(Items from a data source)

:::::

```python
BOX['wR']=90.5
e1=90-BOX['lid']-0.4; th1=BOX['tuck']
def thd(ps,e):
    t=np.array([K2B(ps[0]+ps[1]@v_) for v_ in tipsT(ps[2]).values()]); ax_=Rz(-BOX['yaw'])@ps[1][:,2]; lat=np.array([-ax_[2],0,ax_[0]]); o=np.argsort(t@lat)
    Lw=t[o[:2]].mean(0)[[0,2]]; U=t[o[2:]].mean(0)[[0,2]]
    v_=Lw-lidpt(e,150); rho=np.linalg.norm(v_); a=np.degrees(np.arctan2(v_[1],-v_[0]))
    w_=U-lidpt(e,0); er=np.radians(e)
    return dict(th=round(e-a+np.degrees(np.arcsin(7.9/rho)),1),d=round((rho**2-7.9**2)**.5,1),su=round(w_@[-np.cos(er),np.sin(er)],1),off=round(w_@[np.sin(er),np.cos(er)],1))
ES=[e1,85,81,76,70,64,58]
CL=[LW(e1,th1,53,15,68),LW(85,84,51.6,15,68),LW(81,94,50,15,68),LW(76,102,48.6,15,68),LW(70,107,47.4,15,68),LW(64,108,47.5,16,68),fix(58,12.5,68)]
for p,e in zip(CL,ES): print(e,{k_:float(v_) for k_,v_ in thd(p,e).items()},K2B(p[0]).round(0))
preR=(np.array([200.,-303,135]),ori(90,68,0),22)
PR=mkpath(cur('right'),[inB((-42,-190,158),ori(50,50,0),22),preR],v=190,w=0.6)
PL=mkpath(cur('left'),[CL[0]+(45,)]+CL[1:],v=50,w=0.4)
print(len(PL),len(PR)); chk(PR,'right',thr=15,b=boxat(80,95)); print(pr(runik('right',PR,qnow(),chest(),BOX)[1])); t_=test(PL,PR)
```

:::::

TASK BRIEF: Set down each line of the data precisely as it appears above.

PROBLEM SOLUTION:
```python
BOX['wR']=90.5
e1=90-BOX['lid']-0.4; th1=BOX['tuck']
def thd(ps,e):
    t=np.array([K2B(ps[0]+ps[1]@v_) for v_ in tipsT(ps[2]).values()]); ax_=Rz(-BOX['yaw'])@ps[1][:,2]; lat=np.array([-ax_[2],0,ax_[0]]); o=np.argsort(t@lat)
    Lw=t[o[:2]].mean(0)[[0,2]]; U=t[o[2:]].mean(0)[[0,2]]
    v_=Lw-lidpt(e,150); rho=np.linalg.norm(v_); a=np.degrees(np.arctan2(v_[1],-v_[0]))
    w_=U-lidpt(e,0); er=np.radians(e)
    return dict(th=round(e-a+np.degrees(np.arcsin(7.9/rho)),1),d=round((rho**2-7.9**2)**.5,1),su=round(w_@[-np.cos(er),np.sin(er)],1),off=round(w_@[np.sin(er),np.cos(er)],1))
ES=[e1,85,81,76,70,64,58]
CL=[LW(e1,th1,53,15,68),LW(85,84,51.6,15,68),LW(81,94,50,15,68),LW(76,102,48.6,15,68),LW(70,107,47.4,15,68),LW(64,108,47.5,16,68),fix(58,12.5,68)]
for p,e in zip(CL,ES): print(e,{k_:float(v_) for k_,v_ in thd(p,e).items()},K2B(p[0]).round(0))
preR=(np.array([200.,-303,135]),ori(90,68,0),22)
PR=mkpath(cur('right'),[inB((-42,-190,158),ori(50,50,0),22),preR],v=190,w=0.6)
PL=mkpath(cur('left'),[CL[0]+(45,)]+CL[1:],v=50,w=0.4)
print(len(PL),len(PR)); chk(PR,'right',thr=15,b=boxat(80,95)); print(pr(runik('right',PR,qnow(),chest(),BOX)[1])); t_=test(PL,PR)
```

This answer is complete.